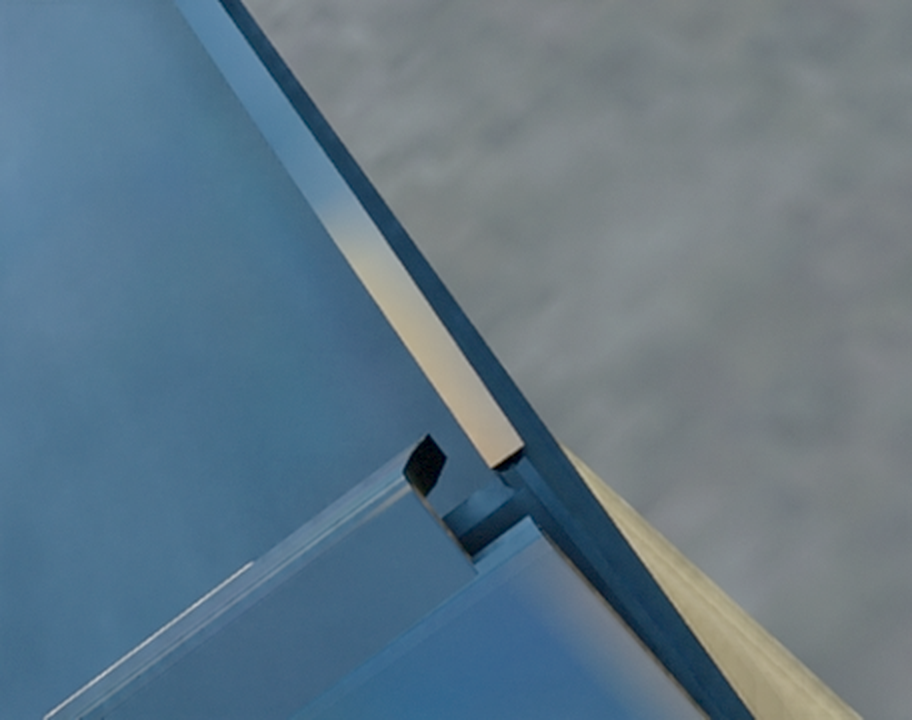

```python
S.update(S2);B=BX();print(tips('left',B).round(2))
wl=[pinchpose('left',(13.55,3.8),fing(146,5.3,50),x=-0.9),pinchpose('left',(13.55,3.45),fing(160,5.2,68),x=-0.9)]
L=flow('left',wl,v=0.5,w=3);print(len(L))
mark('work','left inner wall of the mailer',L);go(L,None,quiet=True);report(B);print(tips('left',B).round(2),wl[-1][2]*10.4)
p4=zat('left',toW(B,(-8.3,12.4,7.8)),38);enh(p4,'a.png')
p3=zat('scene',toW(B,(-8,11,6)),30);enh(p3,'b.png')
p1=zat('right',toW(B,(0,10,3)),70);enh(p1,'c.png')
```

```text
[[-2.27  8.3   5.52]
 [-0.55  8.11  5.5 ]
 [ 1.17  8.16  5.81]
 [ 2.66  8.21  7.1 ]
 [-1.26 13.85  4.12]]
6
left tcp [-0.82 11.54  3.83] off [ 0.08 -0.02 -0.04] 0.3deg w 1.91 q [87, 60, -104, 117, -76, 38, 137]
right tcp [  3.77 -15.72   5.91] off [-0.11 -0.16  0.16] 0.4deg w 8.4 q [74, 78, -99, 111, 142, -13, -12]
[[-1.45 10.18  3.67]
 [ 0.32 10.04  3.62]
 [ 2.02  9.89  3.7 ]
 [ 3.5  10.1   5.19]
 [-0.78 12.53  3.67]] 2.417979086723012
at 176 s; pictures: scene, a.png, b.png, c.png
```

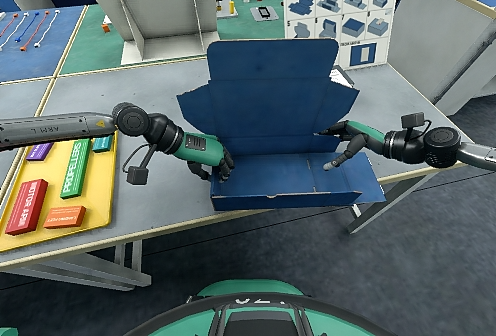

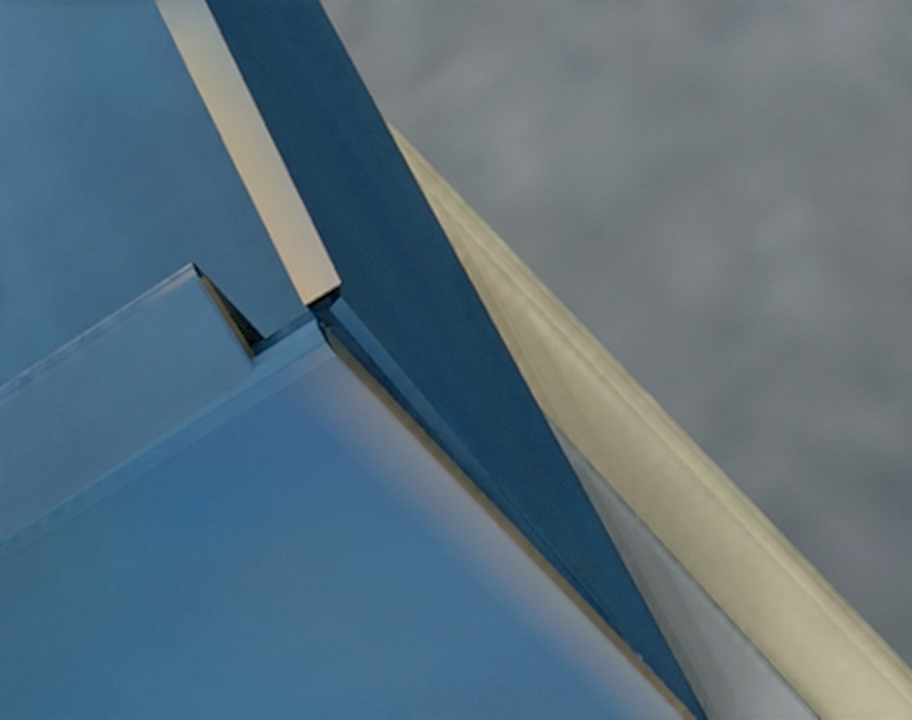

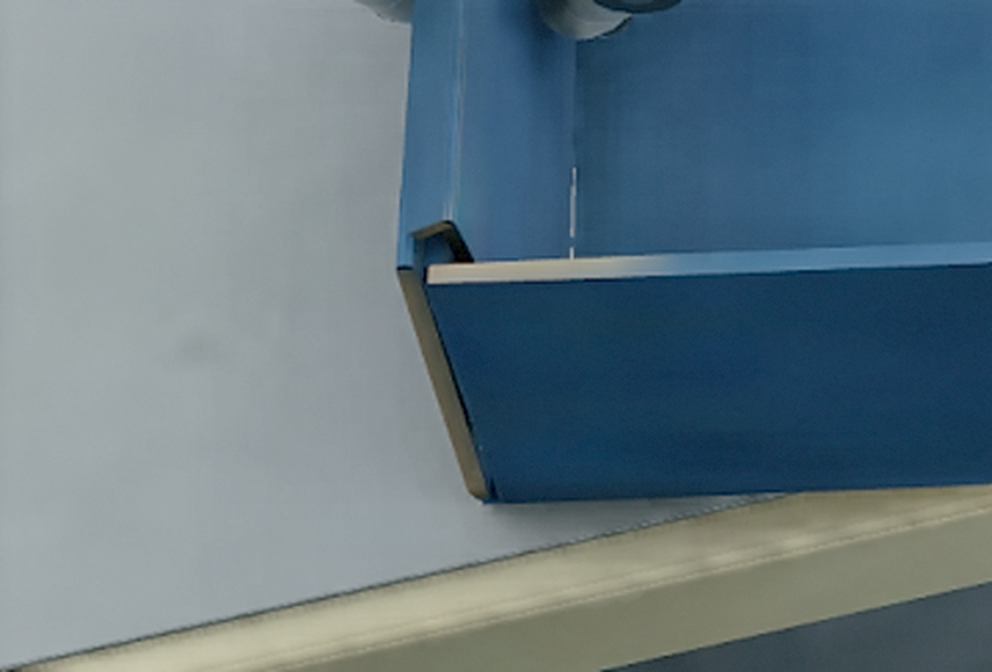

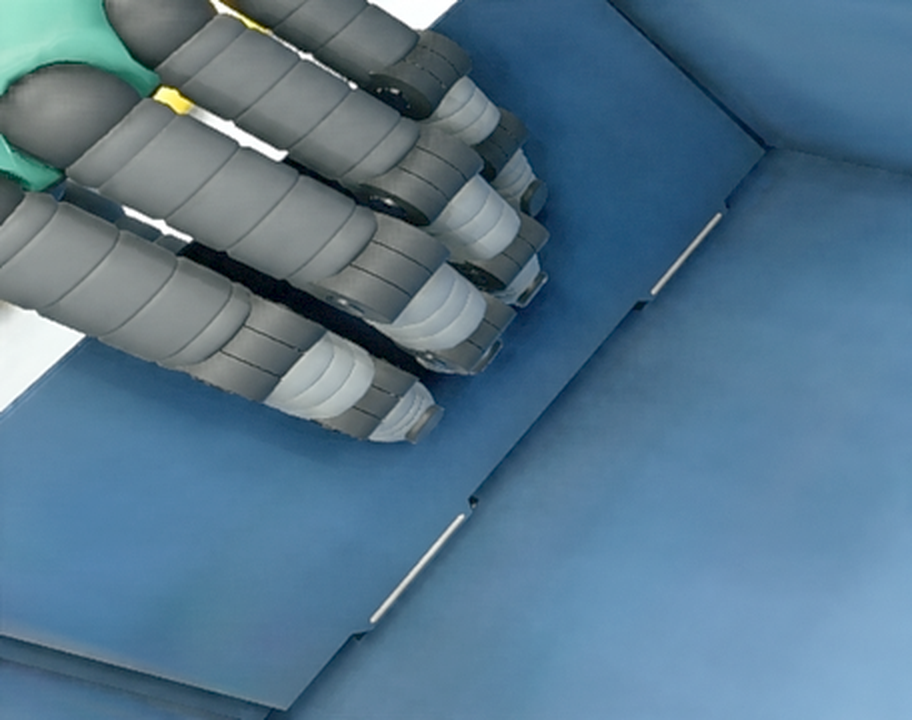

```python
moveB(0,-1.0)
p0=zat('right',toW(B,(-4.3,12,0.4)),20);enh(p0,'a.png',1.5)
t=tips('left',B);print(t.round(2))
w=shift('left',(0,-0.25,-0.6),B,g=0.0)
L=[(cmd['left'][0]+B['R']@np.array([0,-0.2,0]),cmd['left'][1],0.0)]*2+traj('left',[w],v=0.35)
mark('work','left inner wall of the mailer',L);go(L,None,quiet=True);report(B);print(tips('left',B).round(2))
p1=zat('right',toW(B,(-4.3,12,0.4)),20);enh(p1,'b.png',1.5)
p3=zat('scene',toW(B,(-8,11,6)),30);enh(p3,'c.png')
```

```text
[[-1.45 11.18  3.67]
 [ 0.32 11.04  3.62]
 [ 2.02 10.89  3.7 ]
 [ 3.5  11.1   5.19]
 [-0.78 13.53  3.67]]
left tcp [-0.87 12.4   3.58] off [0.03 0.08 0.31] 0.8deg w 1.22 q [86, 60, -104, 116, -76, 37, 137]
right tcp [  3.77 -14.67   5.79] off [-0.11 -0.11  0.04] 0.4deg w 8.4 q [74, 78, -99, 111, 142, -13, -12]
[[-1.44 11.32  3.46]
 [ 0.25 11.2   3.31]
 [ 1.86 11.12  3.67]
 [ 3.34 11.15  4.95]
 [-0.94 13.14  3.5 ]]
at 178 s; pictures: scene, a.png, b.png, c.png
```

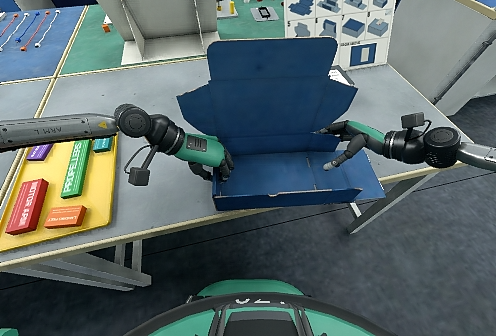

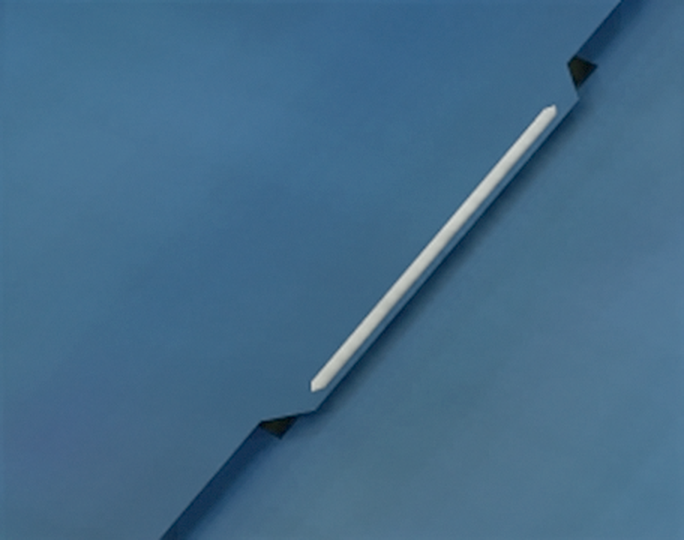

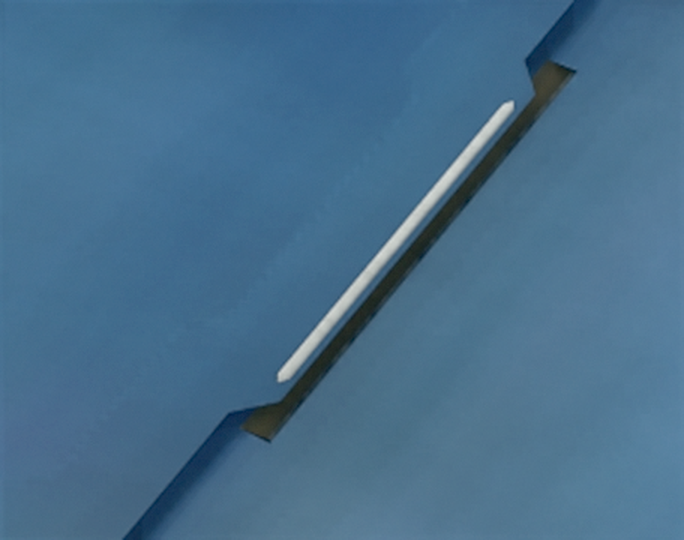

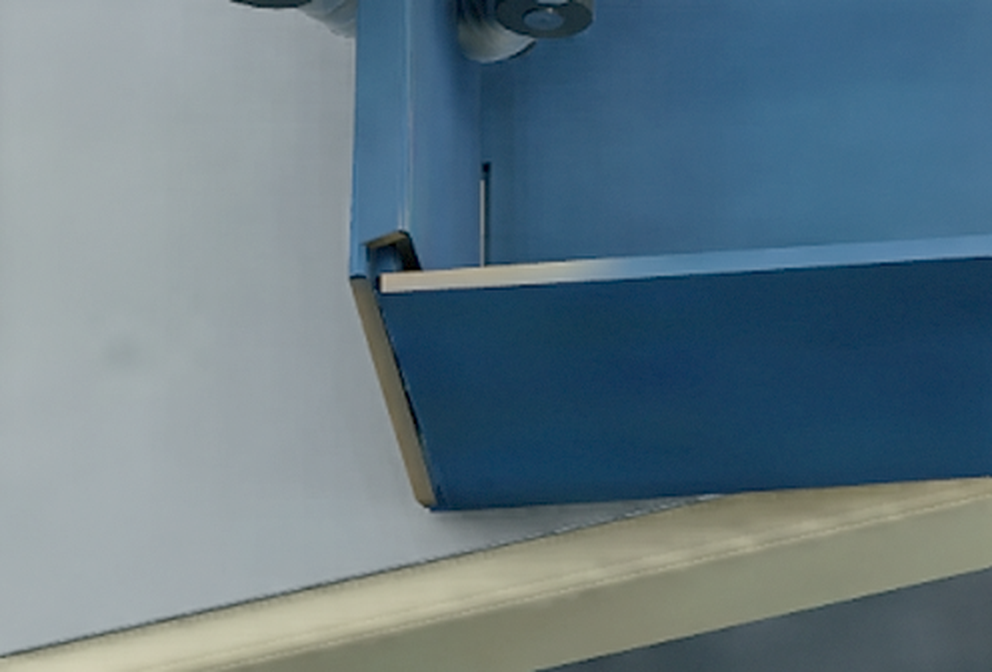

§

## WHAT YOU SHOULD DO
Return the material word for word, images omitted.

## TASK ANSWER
```python
S.update(S2);B=BX();print(tips('left',B).round(2))
wl=[pinchpose('left',(13.55,3.8),fing(146,5.3,50),x=-0.9),pinchpose('left',(13.55,3.45),fing(160,5.2,68),x=-0.9)]
L=flow('left',wl,v=0.5,w=3);print(len(L))
mark('work','left inner wall of the mailer',L);go(L,None,quiet=True);report(B);print(tips('left',B).round(2),wl[-1][2]*10.4)
p4=zat('left',toW(B,(-8.3,12.4,7.8)),38);enh(p4,'a.png')
p3=zat('scene',toW(B,(-8,11,6)),30);enh(p3,'b.png')
p1=zat('right',toW(B,(0,10,3)),70);enh(p1,'c.png')
```

```text
[[-2.27  8.3   5.52]
 [-0.55  8.11  5.5 ]
 [ 1.17  8.16  5.81]
 [ 2.66  8.21  7.1 ]
 [-1.26 13.85  4.12]]
6
left tcp [-0.82 11.54  3.83] off [ 0.08 -0.02 -0.04] 0.3deg w 1.91 q [87, 60, -104, 117, -76, 38, 137]
right tcp [  3.77 -15.72   5.91] off [-0.11 -0.16  0.16] 0.4deg w 8.4 q [74, 78, -99, 111, 142, -13, -12]
[[-1.45 10.18  3.67]
 [ 0.32 10.04  3.62]
 [ 2.02  9.89  3.7 ]
 [ 3.5  10.1   5.19]
 [-0.78 12.53  3.67]] 2.417979086723012
at 176 s; pictures: scene, a.png, b.png, c.png
```





```python
moveB(0,-1.0)
p0=zat('right',toW(B,(-4.3,12,0.4)),20);enh(p0,'a.png',1.5)
t=tips('left',B);print(t.round(2))
w=shift('left',(0,-0.25,-0.6),B,g=0.0)
L=[(cmd['left'][0]+B['R']@np.array([0,-0.2,0]),cmd['left'][1],0.0)]*2+traj('left',[w],v=0.35)
mark('work','left inner wall of the mailer',L);go(L,None,quiet=True);report(B);print(tips('left',B).round(2))
p1=zat('right',toW(B,(-4.3,12,0.4)),20);enh(p1,'b.png',1.5)
p3=zat('scene',toW(B,(-8,11,6)),30);enh(p3,'c.png')
```

```text
[[-1.45 11.18  3.67]
 [ 0.32 11.04  3.62]
 [ 2.02 10.89  3.7 ]
 [ 3.5  11.1   5.19]
 [-0.78 13.53  3.67]]
left tcp [-0.87 12.4   3.58] off [0.03 0.08 0.31] 0.8deg w 1.22 q [86, 60, -104, 116, -76, 37, 137]
right tcp [  3.77 -14.67   5.79] off [-0.11 -0.11  0.04] 0.4deg w 8.4 q [74, 78, -99, 111, 142, -13, -12]
[[-1.44 11.32  3.46]
 [ 0.25 11.2   3.31]
 [ 1.86 11.12  3.67]
 [ 3.34 11.15  4.95]
 [-0.94 13.14  3.5 ]]
at 178 s; pictures: scene, a.png, b.png, c.png
```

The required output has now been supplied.